By the time we reached the viewing point on the ice field, the sky had already begun to glow green.

Then it grew brighter and brighter, the whole sky flowing, so quiet it made you want to cry.

It really was beautiful.

So beautiful that I felt these seven years hadn't been wasted after all.

When we first got together, Reuben had said he wanted to propose to me under the Northern Lights.

One thing after another always got in the way, and we never made it.

I turned around.

Not far off, Bonnie rose onto her toes and kissed Reuben.

I stood in the snow, my breath fogging white and blurring my sight.

Behind me, people were cheering, hugging.

My feet were nailed to the snow. I couldn't move.

Reuben must have sensed something, because he looked over at me.

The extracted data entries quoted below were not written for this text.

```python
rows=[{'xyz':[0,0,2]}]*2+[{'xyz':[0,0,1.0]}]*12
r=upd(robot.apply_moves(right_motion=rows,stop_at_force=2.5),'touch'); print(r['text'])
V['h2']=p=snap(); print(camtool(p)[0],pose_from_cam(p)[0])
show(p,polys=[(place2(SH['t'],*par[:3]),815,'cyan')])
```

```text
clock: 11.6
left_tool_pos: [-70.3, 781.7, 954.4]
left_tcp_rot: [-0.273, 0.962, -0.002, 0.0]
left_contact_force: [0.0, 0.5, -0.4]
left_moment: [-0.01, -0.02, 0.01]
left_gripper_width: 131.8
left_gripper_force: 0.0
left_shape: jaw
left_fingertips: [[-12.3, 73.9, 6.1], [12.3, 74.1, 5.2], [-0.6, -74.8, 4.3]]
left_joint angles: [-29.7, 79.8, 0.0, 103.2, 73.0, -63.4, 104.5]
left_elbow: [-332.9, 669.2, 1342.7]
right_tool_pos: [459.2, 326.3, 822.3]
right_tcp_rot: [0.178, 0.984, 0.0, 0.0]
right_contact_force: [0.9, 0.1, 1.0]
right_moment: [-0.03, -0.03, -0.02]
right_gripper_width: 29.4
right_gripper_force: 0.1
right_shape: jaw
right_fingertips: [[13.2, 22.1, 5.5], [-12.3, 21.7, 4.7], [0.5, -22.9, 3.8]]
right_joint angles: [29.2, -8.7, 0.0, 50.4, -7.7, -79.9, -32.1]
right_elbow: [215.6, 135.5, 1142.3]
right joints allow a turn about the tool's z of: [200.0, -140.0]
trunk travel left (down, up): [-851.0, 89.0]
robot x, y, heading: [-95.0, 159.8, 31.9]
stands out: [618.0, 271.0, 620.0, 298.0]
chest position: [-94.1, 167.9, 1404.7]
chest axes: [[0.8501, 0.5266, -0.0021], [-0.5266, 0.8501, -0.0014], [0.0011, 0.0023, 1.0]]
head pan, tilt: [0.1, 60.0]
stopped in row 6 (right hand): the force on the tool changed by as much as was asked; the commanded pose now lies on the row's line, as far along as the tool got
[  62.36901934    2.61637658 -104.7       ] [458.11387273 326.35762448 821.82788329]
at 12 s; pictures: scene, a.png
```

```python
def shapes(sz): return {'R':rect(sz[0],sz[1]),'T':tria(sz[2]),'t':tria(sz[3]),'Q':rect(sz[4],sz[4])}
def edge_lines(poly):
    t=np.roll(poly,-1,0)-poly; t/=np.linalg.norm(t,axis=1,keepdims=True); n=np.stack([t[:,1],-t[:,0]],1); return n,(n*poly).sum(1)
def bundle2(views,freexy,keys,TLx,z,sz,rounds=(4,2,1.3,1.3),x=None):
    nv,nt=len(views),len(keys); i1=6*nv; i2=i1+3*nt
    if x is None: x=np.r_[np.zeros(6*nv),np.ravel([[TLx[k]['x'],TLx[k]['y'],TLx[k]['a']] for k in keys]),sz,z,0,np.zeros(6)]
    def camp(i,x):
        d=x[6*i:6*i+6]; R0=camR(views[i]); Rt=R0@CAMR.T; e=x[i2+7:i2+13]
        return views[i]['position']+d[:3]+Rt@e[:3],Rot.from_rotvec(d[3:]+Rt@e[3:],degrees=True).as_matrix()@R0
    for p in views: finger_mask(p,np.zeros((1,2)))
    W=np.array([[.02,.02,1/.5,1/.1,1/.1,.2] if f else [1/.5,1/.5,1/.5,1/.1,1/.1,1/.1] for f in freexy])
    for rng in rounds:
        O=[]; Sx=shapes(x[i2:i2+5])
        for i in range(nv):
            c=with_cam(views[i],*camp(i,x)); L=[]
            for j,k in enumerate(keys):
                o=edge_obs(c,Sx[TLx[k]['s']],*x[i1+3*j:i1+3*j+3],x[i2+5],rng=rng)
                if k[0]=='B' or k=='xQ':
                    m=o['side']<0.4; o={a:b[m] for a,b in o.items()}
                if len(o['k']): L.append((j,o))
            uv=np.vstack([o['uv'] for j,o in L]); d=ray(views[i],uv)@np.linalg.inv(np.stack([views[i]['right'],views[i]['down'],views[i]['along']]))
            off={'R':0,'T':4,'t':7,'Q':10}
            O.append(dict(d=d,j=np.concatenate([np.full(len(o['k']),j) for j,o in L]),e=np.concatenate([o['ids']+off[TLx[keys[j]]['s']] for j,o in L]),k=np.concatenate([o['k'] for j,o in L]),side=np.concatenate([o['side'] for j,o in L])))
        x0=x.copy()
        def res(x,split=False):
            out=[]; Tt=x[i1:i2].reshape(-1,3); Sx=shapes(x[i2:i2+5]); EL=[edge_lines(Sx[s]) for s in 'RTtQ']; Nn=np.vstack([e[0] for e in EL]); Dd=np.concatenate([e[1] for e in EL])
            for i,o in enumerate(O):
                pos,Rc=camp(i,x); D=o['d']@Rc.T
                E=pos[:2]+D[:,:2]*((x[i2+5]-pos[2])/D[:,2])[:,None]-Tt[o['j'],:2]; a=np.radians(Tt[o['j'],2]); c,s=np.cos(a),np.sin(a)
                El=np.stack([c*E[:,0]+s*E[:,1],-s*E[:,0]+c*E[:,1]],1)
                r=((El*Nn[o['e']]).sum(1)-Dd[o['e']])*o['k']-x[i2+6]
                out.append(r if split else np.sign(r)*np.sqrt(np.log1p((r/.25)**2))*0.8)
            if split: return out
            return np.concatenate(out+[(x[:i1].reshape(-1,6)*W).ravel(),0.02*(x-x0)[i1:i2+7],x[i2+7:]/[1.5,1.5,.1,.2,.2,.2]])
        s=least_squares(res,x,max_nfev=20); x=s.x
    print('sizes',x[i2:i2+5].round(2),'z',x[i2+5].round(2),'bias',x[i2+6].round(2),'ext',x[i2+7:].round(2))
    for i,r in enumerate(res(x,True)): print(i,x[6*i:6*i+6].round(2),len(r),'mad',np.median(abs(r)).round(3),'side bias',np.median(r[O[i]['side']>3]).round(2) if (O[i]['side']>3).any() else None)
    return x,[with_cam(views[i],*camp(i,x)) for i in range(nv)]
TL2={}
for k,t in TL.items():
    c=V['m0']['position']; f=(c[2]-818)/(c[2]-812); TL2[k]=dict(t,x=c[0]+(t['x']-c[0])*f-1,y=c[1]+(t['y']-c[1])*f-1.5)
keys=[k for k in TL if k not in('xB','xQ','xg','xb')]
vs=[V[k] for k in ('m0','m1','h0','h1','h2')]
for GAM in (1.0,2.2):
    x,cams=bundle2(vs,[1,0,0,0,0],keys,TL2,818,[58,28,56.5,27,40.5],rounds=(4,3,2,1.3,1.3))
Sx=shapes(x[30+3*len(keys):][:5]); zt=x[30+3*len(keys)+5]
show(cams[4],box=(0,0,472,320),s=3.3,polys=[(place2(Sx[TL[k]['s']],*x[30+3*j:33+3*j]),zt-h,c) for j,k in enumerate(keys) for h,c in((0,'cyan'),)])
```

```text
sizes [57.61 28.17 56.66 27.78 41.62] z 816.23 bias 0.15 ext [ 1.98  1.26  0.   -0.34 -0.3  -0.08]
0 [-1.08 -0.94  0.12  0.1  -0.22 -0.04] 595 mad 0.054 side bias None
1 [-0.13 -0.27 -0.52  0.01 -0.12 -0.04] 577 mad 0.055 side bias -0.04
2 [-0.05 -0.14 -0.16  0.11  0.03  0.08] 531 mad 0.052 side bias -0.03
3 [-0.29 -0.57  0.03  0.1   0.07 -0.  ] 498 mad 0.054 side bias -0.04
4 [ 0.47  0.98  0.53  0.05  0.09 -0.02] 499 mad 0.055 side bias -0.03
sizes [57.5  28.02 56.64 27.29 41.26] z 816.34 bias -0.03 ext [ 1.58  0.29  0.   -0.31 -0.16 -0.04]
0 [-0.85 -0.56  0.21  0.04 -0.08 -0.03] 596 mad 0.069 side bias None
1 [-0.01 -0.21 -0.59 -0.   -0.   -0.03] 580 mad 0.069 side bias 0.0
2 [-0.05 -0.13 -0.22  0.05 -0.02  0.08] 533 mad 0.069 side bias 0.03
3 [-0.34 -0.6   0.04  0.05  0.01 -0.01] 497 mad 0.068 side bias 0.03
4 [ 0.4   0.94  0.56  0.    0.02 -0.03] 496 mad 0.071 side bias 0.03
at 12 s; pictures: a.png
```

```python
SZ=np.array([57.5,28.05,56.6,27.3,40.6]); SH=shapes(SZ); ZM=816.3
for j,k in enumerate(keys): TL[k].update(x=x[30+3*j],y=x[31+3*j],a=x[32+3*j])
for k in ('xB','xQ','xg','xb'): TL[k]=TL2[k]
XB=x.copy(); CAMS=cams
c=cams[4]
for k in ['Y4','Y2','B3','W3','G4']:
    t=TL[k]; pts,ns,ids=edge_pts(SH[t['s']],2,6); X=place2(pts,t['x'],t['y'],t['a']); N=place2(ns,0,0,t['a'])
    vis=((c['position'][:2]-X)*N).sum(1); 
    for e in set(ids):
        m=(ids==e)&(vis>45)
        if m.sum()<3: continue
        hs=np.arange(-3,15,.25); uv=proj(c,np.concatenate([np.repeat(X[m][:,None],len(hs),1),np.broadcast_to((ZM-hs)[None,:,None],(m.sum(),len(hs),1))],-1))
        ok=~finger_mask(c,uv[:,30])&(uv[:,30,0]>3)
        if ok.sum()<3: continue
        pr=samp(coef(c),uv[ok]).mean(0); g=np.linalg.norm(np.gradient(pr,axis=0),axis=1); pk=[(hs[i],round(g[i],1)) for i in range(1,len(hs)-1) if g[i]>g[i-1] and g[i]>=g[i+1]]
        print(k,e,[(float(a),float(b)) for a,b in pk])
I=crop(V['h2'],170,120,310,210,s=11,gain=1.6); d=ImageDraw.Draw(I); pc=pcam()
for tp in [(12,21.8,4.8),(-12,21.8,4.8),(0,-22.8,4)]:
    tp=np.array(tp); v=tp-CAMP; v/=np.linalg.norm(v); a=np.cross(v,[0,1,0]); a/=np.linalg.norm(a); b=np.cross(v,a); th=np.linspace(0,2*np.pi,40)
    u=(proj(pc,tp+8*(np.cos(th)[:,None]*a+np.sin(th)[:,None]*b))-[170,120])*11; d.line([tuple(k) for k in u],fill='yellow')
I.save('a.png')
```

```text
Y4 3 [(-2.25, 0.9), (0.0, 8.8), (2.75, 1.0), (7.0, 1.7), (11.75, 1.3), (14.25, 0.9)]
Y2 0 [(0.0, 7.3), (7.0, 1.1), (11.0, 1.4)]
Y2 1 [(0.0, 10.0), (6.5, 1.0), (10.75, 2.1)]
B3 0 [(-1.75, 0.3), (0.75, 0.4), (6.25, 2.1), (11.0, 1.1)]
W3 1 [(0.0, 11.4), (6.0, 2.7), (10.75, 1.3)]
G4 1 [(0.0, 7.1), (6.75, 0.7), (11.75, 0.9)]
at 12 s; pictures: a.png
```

His expression froze. He shoved Bonnie away and ran toward me.

"Marie! Let me explain"

Right then, a dull crack came from the ice beneath my feet.

The whole ice field began to shake.

The guide was screaming for everyone to get back.

I wanted to run, but my boots were stuck in the ice and wouldn't come loose.

Reuben was the closest to me. On instinct, he reached out his hand.

"Reuben!"

Bonnie's voice came from the other side.

"Save me it's cracking open over here!"

Reuben's hand froze in midair.

He looked at me, then at Bonnie.

"Marie, wait for me a second."

His voice was shaking.

"Bonnie's side is more dangerous. Let me pull her up first, I'll come right back for you."

He turned and ran toward Bonnie.

I stood where I was and watched him run farther and farther away.

The crack beneath my feet split wide open.

I didn't even have time to scream before the icy water surged in from every direction.